Review forthcoming from @rlw.
Me and @moonboy403 (+1) vs. 3 pizzas, a salad, and tiramisu.
Salami Salad - cherry tomato, cucumber, salami, provolone, avocado, whole grain mustard dressing
Borderline overdressed (ie. properly dressed) salad so we weren’t just housing carbs.
Funghi - fior di latte, shaved mushroom, roasted garlic, pecorino, oregano, fresh thyme, evoo
Cheesier than I thought it might be, but I sneakily love a good mushroom pie.
Bismarck - fior di latte, prosciutto cotto, egg, pecorino, basil, truffle oil, sea salt
Also quite good (but I’m a massive sucker for egg yolk) and fortunately I couldn’t detect the truffle oil.
Marinara (add anchovies) - tomato, garlic, basil, oregano, evoo, sea salt
This was the real star. The tomato sauce was fantastic—bright and acidic—it really complimented the crust.

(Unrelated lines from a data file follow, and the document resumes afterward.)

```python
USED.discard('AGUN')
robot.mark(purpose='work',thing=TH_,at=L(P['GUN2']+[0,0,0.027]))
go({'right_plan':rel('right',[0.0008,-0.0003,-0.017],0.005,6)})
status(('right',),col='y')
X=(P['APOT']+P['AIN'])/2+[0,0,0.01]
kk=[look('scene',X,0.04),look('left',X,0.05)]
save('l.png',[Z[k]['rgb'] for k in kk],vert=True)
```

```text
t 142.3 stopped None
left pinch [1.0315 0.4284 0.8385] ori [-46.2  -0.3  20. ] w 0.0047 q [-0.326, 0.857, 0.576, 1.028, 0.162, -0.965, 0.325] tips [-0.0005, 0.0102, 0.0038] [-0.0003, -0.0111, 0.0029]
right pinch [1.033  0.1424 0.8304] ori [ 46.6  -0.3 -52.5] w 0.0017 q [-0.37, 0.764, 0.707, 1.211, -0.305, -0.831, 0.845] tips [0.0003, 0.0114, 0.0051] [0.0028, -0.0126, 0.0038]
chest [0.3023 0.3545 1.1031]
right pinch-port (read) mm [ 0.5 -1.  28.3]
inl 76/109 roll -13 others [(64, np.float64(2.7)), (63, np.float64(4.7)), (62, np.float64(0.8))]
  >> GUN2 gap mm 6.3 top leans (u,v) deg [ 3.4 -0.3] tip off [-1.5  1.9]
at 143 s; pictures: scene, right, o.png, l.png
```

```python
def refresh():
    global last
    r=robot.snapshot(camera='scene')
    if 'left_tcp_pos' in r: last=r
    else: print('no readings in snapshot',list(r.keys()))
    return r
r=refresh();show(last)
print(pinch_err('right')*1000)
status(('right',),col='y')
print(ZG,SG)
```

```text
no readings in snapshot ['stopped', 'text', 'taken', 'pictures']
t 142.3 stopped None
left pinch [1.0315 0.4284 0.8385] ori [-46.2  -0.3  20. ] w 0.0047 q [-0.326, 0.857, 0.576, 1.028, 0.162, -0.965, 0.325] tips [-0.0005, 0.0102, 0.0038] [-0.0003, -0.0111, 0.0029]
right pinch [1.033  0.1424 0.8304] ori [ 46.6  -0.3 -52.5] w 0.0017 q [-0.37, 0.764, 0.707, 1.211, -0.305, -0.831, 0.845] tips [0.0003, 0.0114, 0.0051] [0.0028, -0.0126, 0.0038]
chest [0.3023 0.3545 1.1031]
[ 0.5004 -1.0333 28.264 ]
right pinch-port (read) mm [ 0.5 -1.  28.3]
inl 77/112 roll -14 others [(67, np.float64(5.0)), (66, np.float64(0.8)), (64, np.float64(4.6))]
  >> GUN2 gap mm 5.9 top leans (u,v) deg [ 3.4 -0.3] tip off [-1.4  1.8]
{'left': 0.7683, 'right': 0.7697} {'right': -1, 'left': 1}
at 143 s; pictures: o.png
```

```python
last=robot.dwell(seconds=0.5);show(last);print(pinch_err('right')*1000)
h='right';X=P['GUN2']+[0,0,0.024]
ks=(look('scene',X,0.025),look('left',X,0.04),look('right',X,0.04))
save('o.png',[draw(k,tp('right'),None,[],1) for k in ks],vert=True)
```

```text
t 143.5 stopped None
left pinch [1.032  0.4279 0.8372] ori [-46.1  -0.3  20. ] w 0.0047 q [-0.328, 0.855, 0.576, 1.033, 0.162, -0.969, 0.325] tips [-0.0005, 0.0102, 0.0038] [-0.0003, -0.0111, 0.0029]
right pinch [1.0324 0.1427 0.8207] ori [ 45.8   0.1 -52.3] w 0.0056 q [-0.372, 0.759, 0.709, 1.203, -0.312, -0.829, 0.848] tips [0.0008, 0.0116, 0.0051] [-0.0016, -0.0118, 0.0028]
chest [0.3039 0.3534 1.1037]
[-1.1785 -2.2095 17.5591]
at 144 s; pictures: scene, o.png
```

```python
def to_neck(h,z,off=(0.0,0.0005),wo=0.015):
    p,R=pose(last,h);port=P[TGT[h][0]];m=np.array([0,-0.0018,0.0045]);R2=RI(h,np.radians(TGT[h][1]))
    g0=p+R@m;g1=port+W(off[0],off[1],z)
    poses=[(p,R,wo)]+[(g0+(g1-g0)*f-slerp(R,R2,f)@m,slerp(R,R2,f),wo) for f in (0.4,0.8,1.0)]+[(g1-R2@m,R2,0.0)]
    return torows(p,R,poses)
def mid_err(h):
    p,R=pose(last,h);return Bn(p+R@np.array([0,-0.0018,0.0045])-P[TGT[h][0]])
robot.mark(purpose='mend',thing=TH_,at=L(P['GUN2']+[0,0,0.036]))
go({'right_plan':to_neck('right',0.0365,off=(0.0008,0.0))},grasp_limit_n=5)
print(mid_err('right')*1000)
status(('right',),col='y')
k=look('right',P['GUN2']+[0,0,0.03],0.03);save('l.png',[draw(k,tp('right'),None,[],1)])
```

The anchovies fillets melted into the sauce, adding some more umami to each bite.
As a Tokyo Neapolitan style pizza, it has a bit more structural integrity in the center and doesn’t require a fork and knife, reminding me a bit of Pizzana. I dig it.
Tiramisu - mascarpone, lady fingers, espresso, valrhona cocoa powder
I don’t prefer tiramisu to much, but damn I’d order this again.
It was 3:30pm on a Saturday and Sergio was making the pies himself.
In my humble Neapolitan style pizza rankings, it’s ahead of L’Antica, but behind fresh/piping hot La Morra. It may also fall a bit behind Pizzana and that requires a revisit.